As of April 29th 2020, there were over 3.13 million confirmed cases of coronavirus (COVID-19) globally, with the United States, Spain, and Italy having the highest numbers. This number is most likely an undercount of all cases because the way a country tests for coronavirus can have a huge impact on the number of cases they detect. We explore how different testing approaches can dramatically limit countries’ abilities to flatten the curve of infections.
Statistics on the number of cases are difficult to compare across countries. Countries have vastly different approaches to testing their populations. For example, Iceland has the highest ratio of number of tests to population and has routinely tested persons with no symptoms or no evident contacts with infected persons. Nearly 44 tests per 1000 Icelanders were administered in the first 30 days of their coronavirus outbreak.
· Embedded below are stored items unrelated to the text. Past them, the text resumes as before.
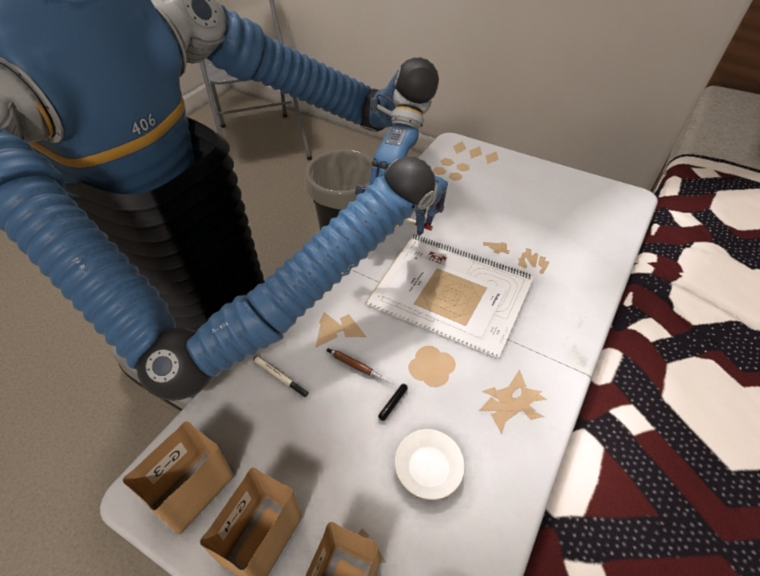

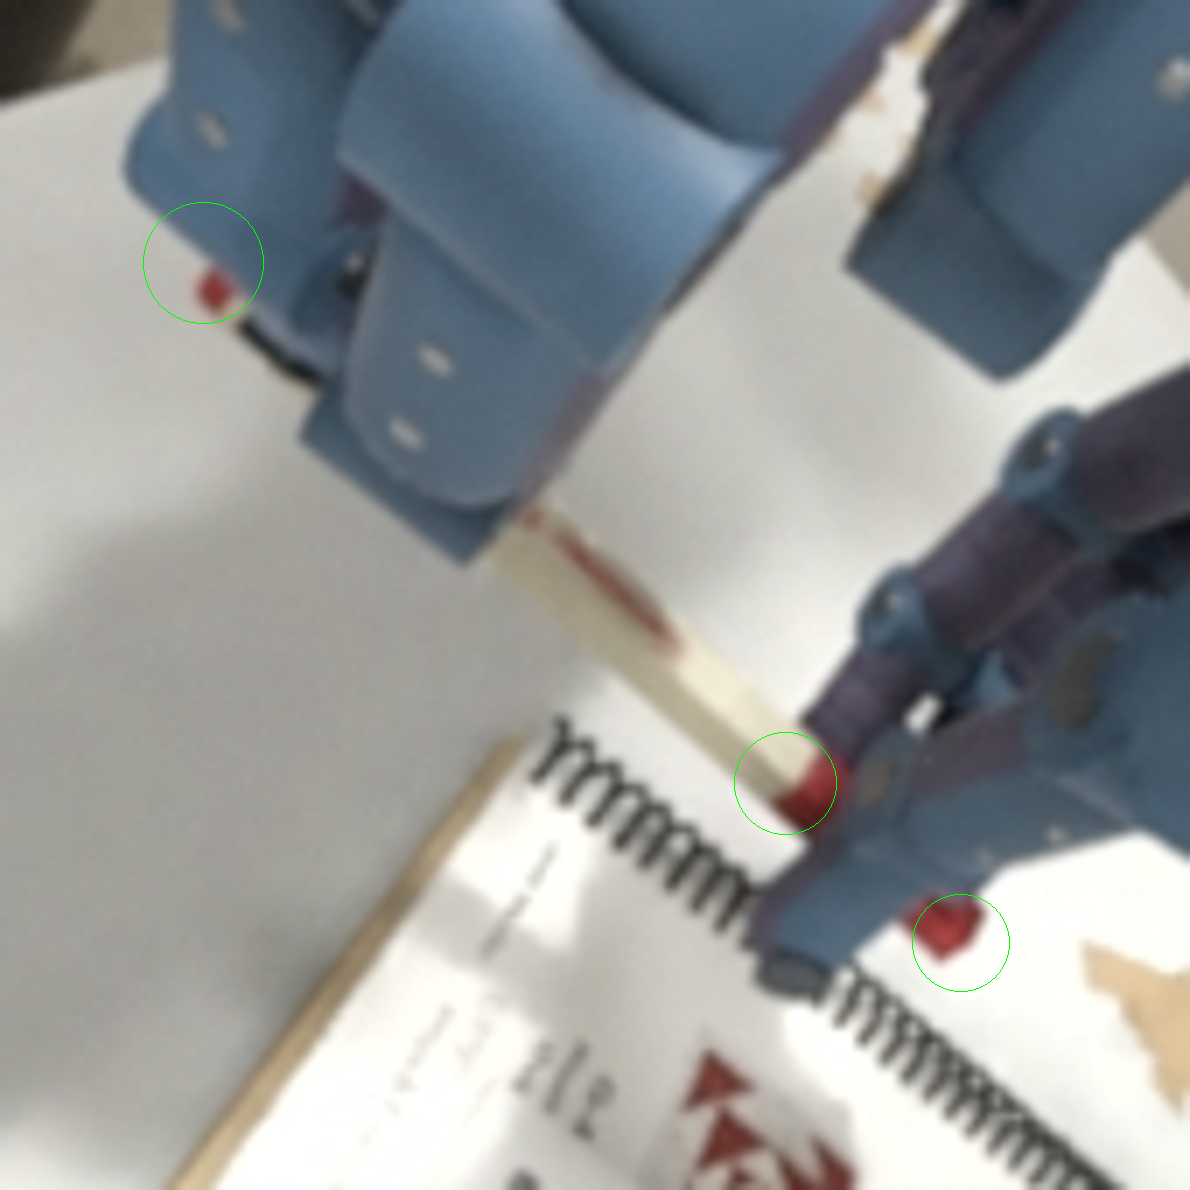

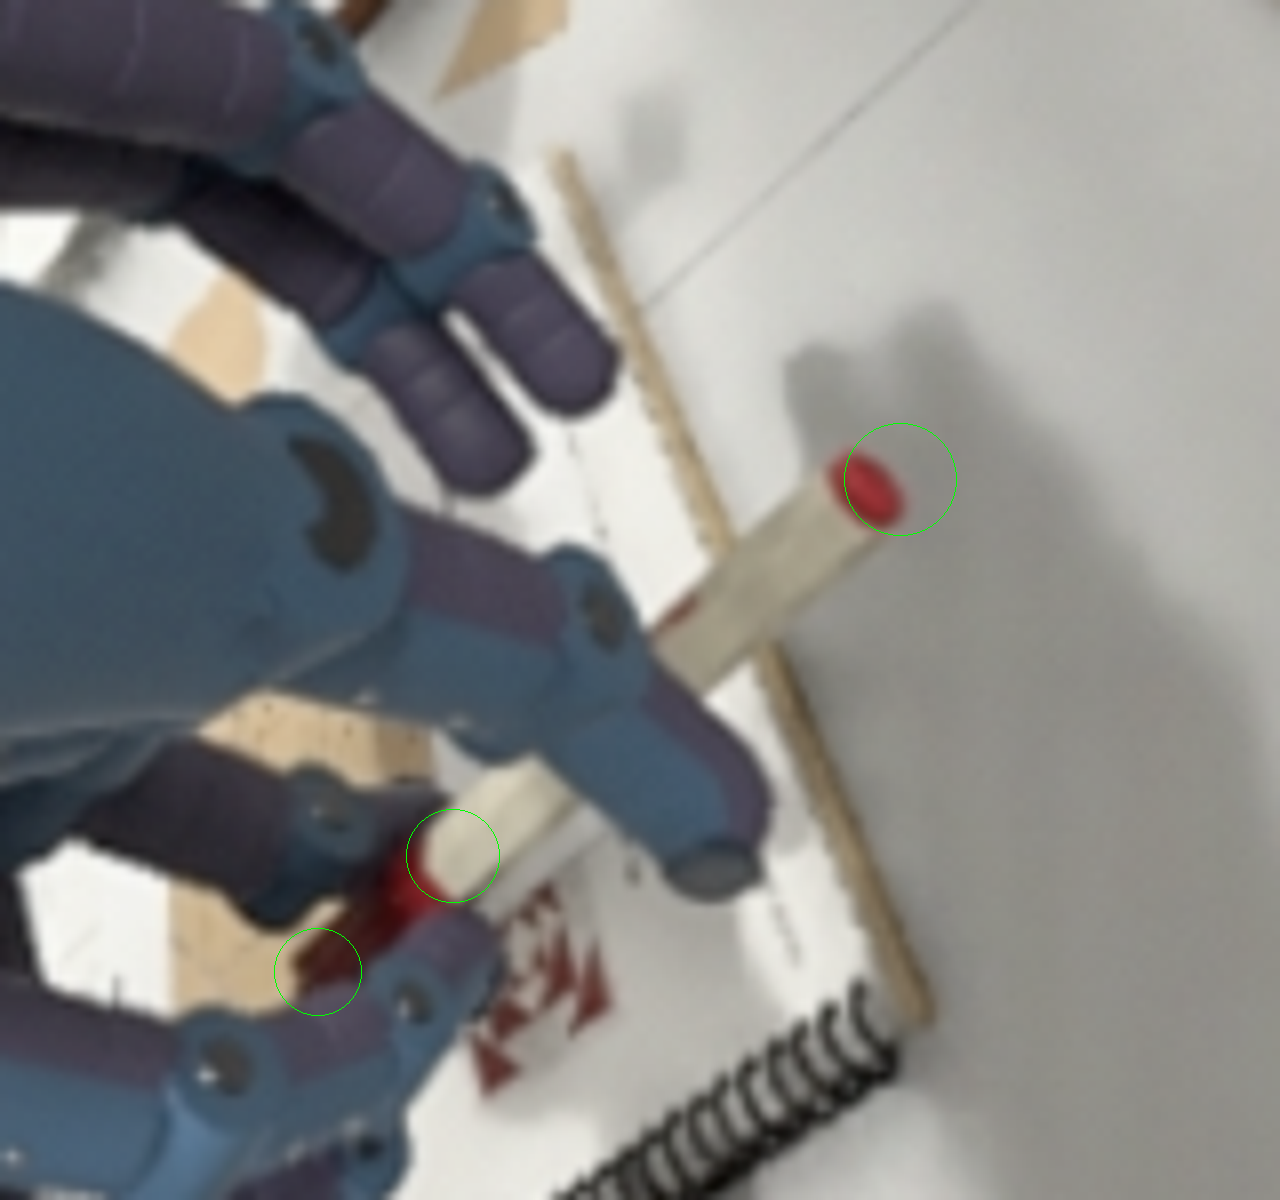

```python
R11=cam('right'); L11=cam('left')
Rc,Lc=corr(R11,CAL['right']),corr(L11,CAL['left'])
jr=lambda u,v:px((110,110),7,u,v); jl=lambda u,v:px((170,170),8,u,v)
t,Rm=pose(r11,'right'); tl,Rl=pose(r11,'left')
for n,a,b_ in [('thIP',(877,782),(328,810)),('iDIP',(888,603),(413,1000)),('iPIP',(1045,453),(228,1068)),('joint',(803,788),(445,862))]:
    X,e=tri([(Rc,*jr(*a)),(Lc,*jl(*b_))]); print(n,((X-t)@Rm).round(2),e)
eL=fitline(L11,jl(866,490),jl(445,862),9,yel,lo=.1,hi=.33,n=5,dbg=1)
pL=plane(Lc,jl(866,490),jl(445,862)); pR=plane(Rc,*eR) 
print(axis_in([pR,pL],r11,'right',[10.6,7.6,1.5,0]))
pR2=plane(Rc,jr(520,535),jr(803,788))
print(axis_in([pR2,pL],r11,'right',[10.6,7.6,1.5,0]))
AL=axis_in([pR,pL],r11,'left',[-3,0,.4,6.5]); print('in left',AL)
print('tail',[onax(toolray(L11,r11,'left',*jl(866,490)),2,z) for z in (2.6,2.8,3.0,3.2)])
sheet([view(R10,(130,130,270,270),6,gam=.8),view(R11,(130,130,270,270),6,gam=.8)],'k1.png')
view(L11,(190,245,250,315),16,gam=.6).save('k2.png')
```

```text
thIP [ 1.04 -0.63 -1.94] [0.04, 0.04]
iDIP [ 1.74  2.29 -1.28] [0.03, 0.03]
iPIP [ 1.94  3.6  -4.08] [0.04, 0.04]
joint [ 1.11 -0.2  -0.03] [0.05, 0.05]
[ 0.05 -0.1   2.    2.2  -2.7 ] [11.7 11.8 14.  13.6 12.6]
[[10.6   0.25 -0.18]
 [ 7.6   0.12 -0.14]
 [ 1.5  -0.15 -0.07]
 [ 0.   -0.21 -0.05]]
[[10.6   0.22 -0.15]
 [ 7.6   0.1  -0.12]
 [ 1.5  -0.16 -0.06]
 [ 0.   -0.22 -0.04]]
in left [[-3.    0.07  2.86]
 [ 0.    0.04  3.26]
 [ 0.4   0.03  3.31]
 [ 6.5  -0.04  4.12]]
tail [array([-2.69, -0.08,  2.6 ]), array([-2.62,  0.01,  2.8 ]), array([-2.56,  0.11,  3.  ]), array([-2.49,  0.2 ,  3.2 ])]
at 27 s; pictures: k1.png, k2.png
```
In contrast, the US only tests some of the people with symptoms, which has resulted in a mere 0.007 per 1000 Americans tested in the first 30 days since the US’s first case.
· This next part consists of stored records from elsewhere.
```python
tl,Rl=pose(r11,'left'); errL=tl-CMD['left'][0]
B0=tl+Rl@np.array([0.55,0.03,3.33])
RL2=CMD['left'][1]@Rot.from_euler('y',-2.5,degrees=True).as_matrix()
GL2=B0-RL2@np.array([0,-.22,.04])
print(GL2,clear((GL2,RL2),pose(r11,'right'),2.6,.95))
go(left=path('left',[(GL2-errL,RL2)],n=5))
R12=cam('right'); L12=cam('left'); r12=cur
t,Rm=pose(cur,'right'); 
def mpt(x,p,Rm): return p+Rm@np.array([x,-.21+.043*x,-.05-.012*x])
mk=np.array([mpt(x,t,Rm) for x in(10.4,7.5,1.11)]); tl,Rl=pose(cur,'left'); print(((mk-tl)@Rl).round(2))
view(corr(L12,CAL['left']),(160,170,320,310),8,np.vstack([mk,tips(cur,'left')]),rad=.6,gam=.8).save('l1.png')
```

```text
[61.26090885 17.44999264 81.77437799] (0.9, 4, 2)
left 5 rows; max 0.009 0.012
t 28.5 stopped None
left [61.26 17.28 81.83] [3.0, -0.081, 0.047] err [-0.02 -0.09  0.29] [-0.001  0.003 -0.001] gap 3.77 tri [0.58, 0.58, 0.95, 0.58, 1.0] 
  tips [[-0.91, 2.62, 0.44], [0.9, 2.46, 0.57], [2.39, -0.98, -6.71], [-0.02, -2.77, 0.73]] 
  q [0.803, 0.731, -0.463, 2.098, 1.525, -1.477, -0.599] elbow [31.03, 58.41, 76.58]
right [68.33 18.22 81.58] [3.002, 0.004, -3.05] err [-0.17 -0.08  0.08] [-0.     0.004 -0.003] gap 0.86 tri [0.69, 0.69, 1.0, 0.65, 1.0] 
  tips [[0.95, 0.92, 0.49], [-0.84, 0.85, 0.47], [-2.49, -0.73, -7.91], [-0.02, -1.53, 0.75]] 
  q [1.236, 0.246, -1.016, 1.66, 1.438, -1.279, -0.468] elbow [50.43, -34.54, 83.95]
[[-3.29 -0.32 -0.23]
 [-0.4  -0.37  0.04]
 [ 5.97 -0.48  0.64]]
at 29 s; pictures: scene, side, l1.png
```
Countries that fail to test a large or representative portion of their population might face severe adverse effects.  As the virus circulated undetected for weeks, when the number of acute cases and deaths started to increase rapidly in March 2020 it quickly overwhelmed the capacity of local hospitals and funeral homes.The case of Bergamo in Italy is a case in point.
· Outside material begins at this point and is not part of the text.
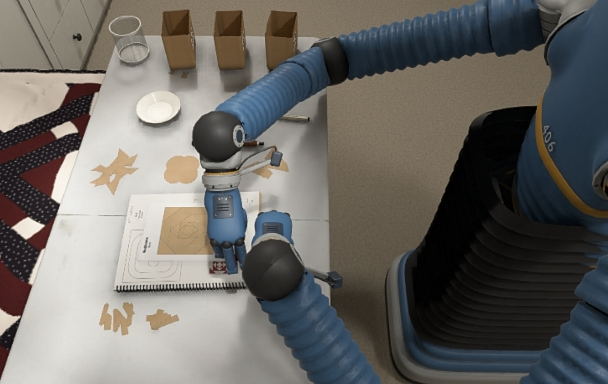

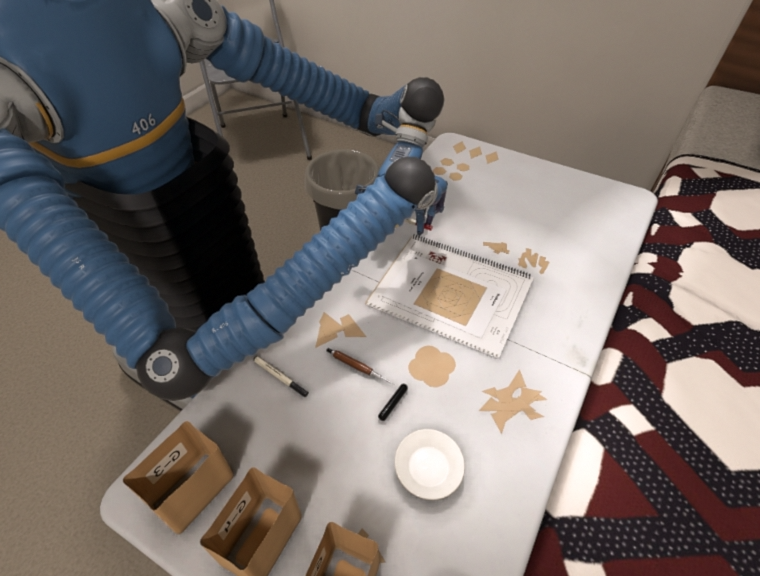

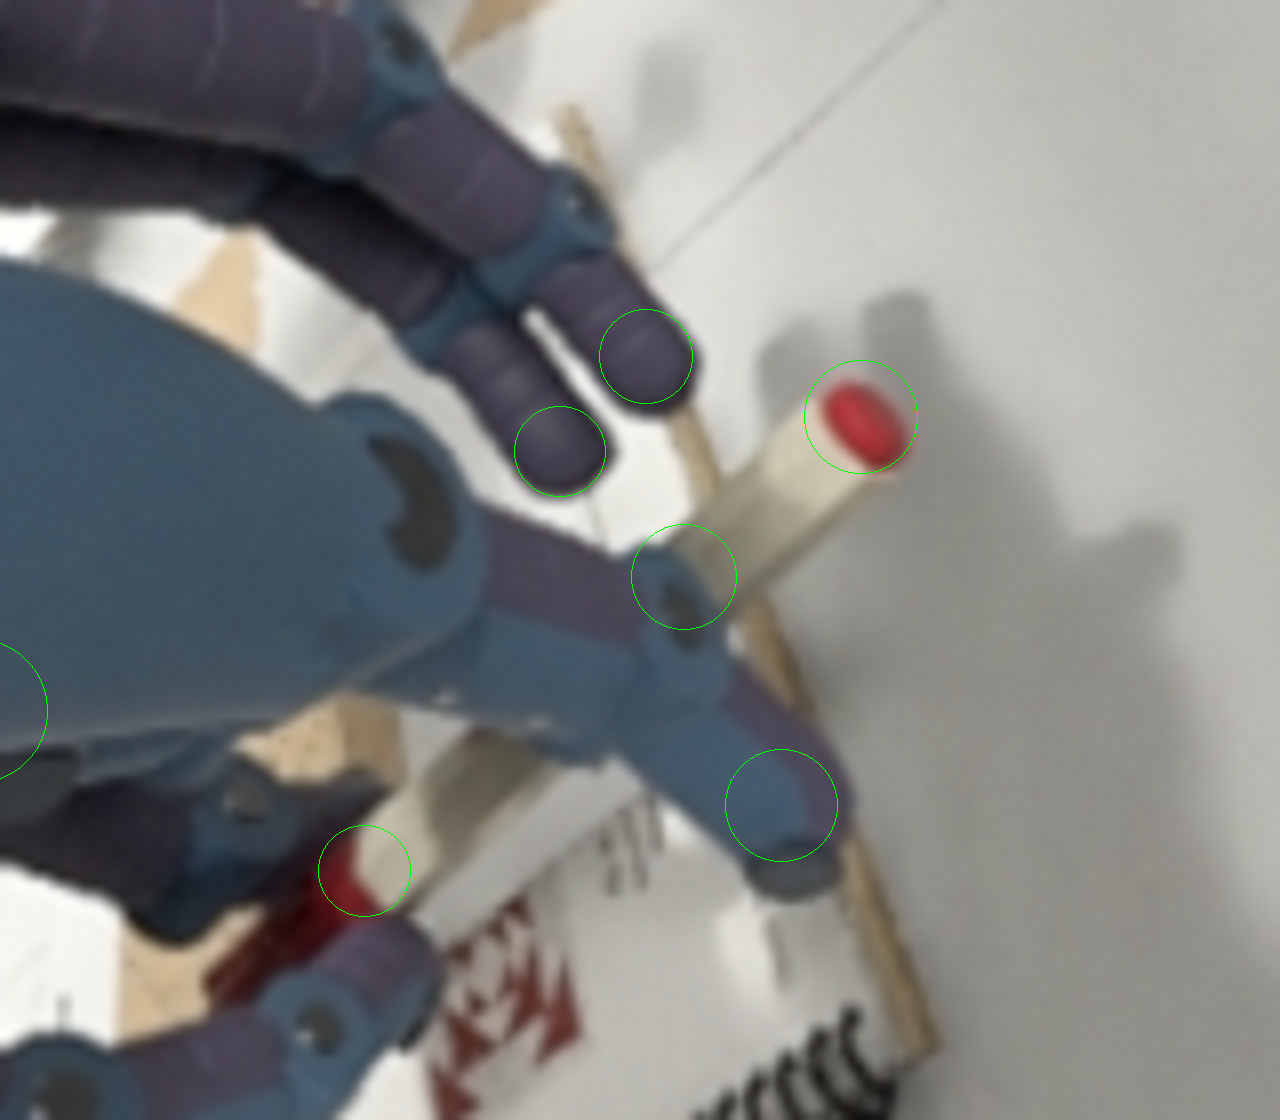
Decisions on testing are essential to flatten the curve of infections. Comparing the town of Vo’, Italy and the Diamond Princess cruise ship provides a natural experiment to understand the consequences of different testing decisions. Both places had a population of between 3,000 and 4,000 people and implemented similar isolation policies during the epidemic. However, the town of Vo’ tested almost all of its residents following the first detected case while the Diamond Princess ship initially did what most countries do: test mainly suspicious cases. As a result, during the first round of testing, 87 people tested positive in Vo’ (an infection rate of 2.6%), whereas only 10 passengers tested positive on the Diamond Princess (an infection rate of 0.3%).
By the final round of tests (two weeks since the first test), Vo’ had 6 people infected (0.2% of the population) and 2 deaths. In contrast, the Diamond Princess had 712 passengers infected (19.2% of the population) and 7 deaths. By testing only suspicious cases during the very first round of tests, the Diamond Princess had missed many infected people who then contributed to spread the virus in the subsequent period. The main difference between the two cases is the number of tests during the first screening, not the policy applied to the infected group. In fact, the Diamond Princess was relatively quick in quarantining all passengers whereas the town of Vo’ initially quarantined only those found to be infected. In other words, the town of Vo’ also reduced the cost of quarantining people.
There is a strong relationship between the number of tests performed and the number of cases identified across countries (see diagram below). There is also evidence that the statistics emerging on Susceptible, Infected, Recovered, and Dead people (SIRD) from tests are not representative of the underlying populations (http://lapogianni.blogspot.com/). This justifies the repeated calls by policy makers for “testing, testing, testing”. It also emphasizes the importance of conducting mass testing immediately after the first cases using samples that are representative of the population.